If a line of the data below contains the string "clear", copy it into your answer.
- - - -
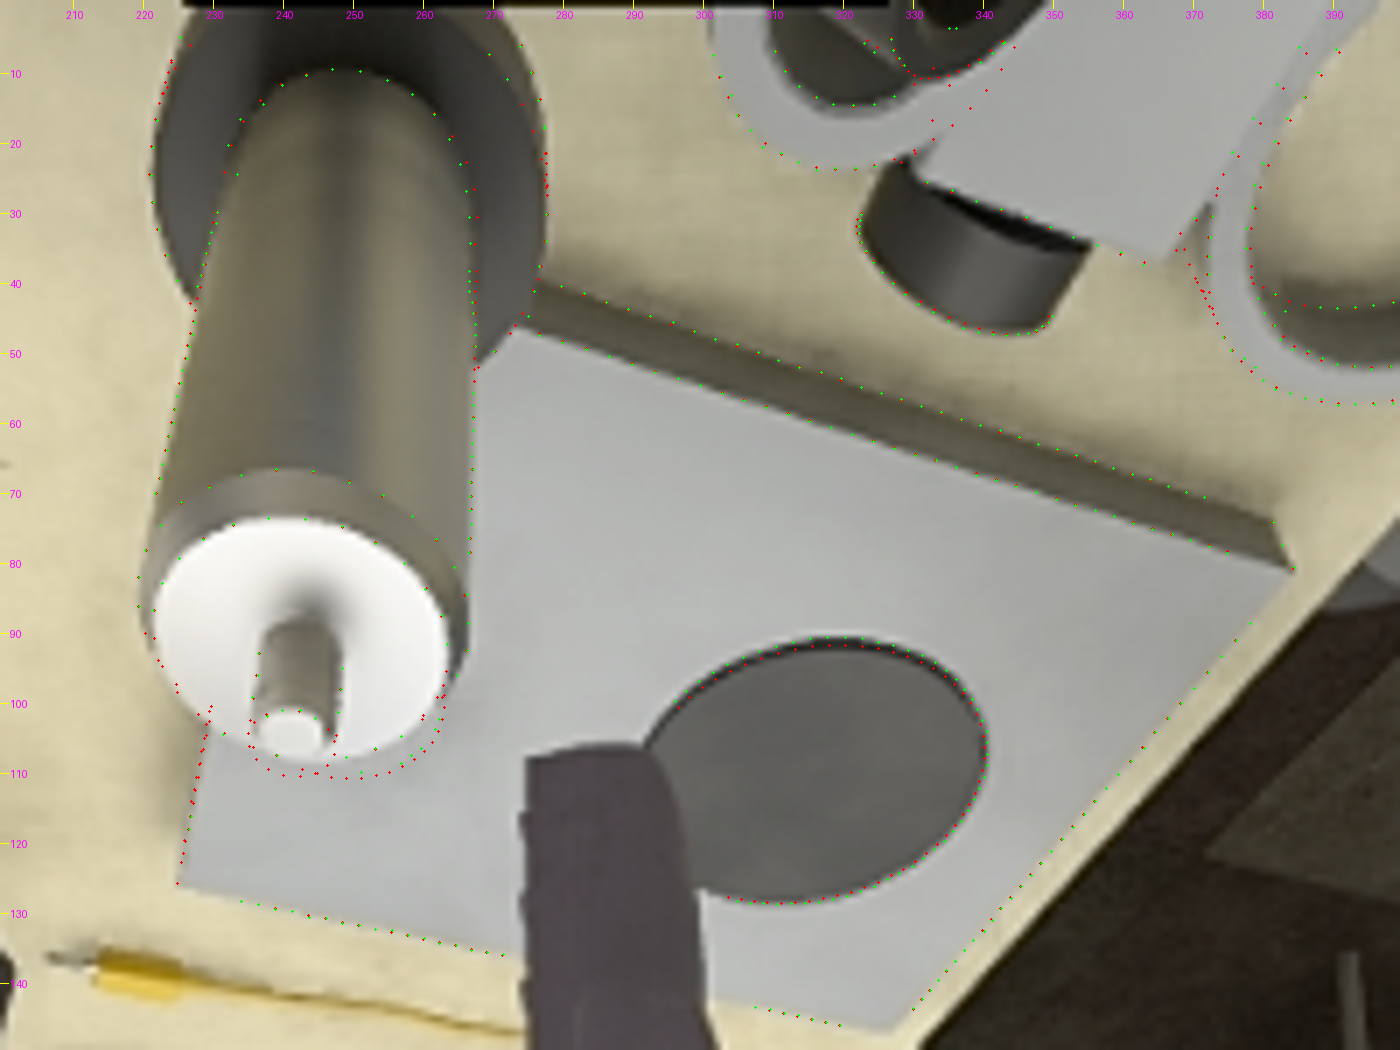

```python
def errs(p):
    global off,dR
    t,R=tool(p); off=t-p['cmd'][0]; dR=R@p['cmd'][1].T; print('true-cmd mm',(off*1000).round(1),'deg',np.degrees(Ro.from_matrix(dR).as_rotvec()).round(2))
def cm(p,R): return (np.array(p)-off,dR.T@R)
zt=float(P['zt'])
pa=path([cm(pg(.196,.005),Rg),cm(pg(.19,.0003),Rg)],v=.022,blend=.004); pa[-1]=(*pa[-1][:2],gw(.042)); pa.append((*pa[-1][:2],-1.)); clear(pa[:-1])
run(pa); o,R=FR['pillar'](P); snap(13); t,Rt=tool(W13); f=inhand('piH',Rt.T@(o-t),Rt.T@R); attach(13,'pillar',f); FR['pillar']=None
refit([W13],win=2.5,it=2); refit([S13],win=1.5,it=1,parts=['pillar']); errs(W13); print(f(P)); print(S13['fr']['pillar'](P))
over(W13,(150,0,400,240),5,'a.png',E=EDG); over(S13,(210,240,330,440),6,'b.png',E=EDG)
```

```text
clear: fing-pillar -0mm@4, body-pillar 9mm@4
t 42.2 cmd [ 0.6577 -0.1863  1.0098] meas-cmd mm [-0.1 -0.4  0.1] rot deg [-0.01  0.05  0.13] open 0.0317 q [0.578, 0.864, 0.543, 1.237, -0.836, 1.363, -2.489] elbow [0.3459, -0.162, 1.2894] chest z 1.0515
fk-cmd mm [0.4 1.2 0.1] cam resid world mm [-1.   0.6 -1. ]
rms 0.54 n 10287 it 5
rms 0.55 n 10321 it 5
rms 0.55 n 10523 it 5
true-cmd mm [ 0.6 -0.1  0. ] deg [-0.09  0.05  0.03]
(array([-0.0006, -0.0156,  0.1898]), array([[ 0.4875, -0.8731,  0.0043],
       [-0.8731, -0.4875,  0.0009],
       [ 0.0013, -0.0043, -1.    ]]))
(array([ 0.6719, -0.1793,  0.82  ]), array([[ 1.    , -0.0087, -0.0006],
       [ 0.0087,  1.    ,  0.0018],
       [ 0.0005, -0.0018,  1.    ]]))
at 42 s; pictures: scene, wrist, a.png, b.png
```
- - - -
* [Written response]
pa=path([cm(pg(.196,.005),Rg),cm(pg(.19,.0003),Rg)],v=.022,blend=.004); pa[-1]=(*pa[-1][:2],gw(.042)); pa.append((*pa[-1][:2],-1.)); clear(pa[:-1])
clear: fing-pillar -0mm@4, body-pillar 9mm@4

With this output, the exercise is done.